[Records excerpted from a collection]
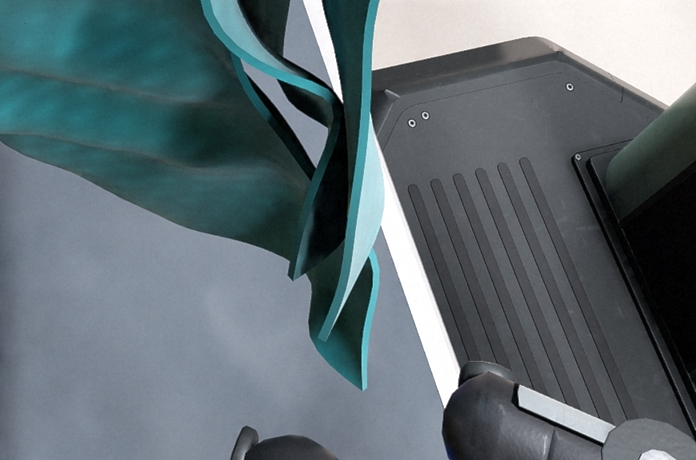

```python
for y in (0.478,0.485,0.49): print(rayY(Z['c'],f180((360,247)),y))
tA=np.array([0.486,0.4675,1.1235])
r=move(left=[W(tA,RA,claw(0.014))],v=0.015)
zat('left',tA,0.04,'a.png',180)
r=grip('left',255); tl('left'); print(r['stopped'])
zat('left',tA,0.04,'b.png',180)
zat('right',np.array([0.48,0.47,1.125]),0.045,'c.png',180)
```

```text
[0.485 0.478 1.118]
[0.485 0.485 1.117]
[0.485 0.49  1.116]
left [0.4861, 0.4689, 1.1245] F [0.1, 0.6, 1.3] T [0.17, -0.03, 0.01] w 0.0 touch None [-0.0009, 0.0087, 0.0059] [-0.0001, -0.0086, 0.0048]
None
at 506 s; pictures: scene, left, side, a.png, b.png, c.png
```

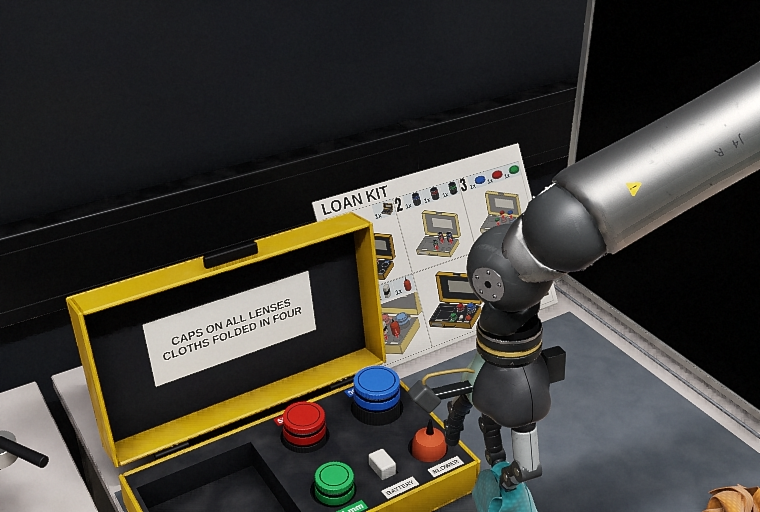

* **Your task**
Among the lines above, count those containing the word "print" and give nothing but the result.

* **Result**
2